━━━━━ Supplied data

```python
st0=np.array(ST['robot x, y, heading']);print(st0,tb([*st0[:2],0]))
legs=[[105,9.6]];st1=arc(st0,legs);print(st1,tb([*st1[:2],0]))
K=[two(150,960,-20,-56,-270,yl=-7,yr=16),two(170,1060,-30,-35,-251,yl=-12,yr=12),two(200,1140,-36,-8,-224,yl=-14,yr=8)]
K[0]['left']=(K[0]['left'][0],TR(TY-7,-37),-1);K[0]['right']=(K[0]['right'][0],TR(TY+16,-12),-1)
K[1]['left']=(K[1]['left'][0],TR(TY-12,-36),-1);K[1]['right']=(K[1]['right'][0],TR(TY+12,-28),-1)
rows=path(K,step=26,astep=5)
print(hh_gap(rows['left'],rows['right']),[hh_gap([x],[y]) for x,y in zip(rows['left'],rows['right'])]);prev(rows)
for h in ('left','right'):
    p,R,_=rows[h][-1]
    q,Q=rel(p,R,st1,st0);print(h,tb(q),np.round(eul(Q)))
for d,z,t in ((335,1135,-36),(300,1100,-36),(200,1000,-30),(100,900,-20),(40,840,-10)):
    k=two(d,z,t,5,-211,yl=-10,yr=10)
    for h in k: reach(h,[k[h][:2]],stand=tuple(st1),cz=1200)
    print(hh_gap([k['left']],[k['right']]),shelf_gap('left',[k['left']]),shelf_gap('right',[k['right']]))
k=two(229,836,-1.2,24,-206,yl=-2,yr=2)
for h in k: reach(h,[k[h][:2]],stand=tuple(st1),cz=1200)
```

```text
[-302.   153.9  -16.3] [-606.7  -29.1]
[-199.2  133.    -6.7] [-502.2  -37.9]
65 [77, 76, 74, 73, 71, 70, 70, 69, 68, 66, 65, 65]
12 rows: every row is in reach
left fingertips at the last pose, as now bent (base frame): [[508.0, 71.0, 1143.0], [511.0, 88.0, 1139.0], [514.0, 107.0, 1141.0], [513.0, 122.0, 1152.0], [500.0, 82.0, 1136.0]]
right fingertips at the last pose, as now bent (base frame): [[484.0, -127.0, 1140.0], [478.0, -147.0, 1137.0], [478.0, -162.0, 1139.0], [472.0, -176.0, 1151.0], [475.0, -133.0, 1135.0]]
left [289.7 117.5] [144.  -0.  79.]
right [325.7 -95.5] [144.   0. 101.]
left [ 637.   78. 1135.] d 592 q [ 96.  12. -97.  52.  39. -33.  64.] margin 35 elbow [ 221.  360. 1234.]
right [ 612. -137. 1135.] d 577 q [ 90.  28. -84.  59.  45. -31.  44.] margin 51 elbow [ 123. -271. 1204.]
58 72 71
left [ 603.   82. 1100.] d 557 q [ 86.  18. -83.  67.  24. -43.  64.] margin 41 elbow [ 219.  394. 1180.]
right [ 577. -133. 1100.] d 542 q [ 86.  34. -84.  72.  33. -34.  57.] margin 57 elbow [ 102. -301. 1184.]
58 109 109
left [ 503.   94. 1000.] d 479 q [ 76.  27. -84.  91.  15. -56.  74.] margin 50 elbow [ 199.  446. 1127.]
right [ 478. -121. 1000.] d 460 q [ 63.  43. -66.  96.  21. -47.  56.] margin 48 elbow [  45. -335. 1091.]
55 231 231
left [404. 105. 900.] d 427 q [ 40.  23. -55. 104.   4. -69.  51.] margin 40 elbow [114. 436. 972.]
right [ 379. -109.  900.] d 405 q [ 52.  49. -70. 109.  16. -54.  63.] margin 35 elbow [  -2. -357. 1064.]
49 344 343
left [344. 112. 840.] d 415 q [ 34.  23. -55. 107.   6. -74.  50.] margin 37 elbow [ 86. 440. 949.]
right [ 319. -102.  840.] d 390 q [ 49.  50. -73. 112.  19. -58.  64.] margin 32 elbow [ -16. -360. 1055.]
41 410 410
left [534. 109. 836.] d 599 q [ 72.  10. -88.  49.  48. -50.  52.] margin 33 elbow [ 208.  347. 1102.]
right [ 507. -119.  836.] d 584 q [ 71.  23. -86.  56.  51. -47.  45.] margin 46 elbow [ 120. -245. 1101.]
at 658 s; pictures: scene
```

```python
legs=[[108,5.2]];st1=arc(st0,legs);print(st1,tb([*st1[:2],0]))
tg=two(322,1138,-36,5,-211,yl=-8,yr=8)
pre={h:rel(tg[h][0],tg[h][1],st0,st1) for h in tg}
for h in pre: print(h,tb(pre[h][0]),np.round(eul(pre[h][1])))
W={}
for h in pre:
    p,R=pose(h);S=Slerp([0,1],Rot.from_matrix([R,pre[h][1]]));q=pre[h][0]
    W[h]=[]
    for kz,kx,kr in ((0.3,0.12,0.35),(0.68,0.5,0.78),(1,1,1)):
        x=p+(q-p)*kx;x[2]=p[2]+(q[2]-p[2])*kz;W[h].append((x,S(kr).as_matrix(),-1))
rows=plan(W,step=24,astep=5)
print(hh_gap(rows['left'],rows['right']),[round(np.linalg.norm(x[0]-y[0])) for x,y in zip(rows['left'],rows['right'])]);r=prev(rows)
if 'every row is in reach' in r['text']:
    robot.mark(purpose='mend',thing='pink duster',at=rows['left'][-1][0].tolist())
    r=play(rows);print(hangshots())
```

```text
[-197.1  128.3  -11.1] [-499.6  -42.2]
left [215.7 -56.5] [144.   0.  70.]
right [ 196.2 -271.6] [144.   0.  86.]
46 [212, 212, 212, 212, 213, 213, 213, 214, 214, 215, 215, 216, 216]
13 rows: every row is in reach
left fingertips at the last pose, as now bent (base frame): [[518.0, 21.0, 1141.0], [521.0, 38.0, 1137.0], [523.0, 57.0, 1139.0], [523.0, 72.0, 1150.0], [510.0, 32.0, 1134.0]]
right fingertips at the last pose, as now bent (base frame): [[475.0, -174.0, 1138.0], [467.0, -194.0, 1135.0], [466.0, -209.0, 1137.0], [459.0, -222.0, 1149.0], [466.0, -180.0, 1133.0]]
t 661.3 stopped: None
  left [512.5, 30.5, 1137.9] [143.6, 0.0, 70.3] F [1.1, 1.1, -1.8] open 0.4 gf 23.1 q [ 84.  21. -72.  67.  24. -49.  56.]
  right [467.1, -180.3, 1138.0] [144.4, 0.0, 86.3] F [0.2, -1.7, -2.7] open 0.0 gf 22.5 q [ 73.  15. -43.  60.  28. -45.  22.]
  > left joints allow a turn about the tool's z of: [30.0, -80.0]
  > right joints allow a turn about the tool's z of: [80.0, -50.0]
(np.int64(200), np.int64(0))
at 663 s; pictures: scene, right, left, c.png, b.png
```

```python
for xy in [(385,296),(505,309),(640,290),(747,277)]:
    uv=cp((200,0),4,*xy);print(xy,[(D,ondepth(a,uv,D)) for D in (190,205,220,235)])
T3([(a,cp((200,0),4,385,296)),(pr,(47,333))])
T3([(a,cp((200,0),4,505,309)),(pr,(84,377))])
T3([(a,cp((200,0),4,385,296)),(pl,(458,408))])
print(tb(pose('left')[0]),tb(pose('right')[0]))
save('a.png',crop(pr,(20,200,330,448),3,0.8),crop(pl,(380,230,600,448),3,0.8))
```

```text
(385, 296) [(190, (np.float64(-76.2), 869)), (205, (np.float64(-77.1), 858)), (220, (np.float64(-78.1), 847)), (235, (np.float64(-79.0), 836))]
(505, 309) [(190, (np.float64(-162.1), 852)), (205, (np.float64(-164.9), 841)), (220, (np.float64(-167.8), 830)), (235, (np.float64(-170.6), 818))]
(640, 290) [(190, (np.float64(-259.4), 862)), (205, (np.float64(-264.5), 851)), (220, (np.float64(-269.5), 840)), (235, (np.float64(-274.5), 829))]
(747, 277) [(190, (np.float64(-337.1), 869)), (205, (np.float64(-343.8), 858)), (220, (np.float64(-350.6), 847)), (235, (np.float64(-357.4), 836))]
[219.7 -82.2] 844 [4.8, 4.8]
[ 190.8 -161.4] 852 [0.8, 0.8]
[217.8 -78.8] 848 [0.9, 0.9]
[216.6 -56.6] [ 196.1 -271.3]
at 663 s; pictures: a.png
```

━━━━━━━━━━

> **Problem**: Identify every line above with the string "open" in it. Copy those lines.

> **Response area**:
  left [512.5, 30.5, 1137.9] [143.6, 0.0, 70.3] F [1.1, 1.1, -1.8] open 0.4 gf 23.1 q [ 84.  21. -72.  67.  24. -49.  56.]
  right [467.1, -180.3, 1138.0] [144.4, 0.0, 86.3] F [0.2, -1.7, -2.7] open 0.0 gf 22.5 q [ 73.  15. -43.  60.  28. -45.  22.]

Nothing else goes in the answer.